Siempre se ha dicho que para gustos son los colores, pero no han de ser obligadamente los del banderín arcoíris junto a las banderas que sí representan a todos.
Pues existe una amplísima mayoría que legítimamente sienten indiferencia, o repelús, o antipatía, o prevención ante determinadas prácticas o tendencias sexuales contrarias a su moral, ideas y creencias.
Están en su derecho. Es más, muchos podríamos sentirnos orgullosos de tener una irresistible inclinación a amar a las mujeres y, estás, análogamente de sentirse interesadas por los varones. Orgullo fundado además en algo que es biológicamente la norma y constituye el sentimiento intersubjetivo de la inmensa mayoría del género humano y otras especies planetarias, que sólo de esa manera e impulso, tenemos entendido, se reproducen.
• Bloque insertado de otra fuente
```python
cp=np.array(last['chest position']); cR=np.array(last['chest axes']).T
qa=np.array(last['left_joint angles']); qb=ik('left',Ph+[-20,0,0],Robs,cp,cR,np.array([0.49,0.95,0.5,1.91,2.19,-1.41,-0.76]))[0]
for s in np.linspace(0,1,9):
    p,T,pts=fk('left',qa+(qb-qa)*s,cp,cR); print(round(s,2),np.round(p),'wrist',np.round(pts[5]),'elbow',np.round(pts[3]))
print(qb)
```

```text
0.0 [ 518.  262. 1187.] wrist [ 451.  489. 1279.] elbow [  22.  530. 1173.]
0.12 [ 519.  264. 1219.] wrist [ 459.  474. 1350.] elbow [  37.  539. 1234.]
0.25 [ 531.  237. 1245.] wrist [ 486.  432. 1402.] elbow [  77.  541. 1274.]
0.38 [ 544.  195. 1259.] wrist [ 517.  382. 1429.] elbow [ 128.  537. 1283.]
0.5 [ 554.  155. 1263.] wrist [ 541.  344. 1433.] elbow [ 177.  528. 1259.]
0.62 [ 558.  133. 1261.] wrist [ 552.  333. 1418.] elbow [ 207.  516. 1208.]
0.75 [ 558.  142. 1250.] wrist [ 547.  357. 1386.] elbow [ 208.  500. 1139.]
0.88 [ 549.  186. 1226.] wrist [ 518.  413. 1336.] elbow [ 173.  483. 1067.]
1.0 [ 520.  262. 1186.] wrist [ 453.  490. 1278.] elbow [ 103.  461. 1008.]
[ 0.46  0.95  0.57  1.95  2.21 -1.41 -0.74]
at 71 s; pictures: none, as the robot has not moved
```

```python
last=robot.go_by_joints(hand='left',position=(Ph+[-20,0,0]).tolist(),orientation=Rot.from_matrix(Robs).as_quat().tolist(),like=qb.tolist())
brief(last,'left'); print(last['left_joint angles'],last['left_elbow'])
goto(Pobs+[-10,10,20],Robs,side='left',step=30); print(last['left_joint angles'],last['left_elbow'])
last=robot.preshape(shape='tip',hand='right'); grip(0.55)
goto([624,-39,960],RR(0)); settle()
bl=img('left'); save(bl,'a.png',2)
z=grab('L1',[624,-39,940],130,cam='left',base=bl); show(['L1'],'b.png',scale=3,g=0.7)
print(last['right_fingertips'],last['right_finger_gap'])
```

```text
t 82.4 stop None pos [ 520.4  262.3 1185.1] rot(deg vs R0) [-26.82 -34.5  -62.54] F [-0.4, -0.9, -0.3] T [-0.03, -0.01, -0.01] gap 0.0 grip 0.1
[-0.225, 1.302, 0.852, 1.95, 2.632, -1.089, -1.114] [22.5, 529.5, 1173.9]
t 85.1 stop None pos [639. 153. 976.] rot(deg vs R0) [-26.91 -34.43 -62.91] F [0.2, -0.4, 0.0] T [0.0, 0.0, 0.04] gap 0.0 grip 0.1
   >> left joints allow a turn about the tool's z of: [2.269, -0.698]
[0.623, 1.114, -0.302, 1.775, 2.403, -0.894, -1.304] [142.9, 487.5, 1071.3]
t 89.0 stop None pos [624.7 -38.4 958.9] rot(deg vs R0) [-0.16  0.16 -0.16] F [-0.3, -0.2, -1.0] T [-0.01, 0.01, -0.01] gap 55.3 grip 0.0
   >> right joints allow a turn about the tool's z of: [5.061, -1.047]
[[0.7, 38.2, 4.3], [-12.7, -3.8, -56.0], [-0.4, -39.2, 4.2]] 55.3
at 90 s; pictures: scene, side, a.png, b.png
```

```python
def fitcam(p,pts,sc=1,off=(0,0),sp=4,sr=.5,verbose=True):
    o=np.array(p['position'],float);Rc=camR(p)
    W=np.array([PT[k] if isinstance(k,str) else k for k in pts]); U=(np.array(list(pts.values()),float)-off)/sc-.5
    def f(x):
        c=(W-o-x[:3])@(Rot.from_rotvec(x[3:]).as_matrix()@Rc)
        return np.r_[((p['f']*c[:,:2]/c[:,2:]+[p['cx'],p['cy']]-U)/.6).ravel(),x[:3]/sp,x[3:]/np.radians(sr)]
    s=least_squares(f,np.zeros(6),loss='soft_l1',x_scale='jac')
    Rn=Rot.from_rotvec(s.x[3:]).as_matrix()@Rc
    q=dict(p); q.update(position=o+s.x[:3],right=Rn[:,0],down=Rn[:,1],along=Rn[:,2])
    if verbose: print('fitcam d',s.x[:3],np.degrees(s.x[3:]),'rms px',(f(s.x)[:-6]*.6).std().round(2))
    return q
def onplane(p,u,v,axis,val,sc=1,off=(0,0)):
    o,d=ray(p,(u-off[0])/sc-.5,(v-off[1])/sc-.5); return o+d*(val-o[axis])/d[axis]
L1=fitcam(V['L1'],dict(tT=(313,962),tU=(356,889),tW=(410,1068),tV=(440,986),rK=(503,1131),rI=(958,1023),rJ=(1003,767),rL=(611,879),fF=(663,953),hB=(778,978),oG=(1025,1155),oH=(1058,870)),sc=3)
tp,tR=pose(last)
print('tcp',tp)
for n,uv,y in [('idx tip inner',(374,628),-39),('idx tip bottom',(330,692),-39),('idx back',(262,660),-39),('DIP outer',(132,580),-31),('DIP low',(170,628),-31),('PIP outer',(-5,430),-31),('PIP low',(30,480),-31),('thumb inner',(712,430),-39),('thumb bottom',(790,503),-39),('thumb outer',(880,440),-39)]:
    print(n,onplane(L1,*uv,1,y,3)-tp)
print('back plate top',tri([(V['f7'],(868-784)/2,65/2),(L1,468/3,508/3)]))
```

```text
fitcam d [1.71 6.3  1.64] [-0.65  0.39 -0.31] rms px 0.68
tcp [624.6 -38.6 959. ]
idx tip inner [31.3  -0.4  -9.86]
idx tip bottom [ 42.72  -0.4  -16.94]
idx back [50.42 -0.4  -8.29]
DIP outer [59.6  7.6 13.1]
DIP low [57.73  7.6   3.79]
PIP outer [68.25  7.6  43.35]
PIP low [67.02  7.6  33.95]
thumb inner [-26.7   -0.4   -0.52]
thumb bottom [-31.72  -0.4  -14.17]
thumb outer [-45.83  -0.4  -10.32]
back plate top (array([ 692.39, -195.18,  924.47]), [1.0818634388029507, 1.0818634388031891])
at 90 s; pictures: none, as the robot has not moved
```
Sin embargo, bien al contrario, encontramos el afán de un poderoso y oneroso lobby gay-feminista que, enrarecido bajo las siglas LGTBIQ, etcétera, impone su orgullo oficial a toda una sociedad, a la que obliga a salir de un armario de odio ideológico empotrado en un relato que justifique su especulativa avaricia y, tal vez, resentimiento.
Algo a su vez impulsado e instrumentalizado por ideologías que históricamente les han sido hostiles, pero ahora les acogen como palanca para crear una nueva identidad de clase uniformada y esclava.
Esa pretensión se amplía hasta el punto de que para no considerar “odio” se requiere una completa e incondicional adhesión. Es blanco (arcoíris) o es negro (fascista), o amas (homosexual bueno) u odias (heteroxexual malo), no hay otra opción.
Pero aún no basta sólo con amar, sino que se ha de ser un átomo más de esa burbuja programática que consiste en crear dudas en los individuos acerca de su sexualidad, para despojarlos de su natural identidad.
Un paso necesario para la revolución totalitaria que se traen entre manos los actuales enemigos del Hombre.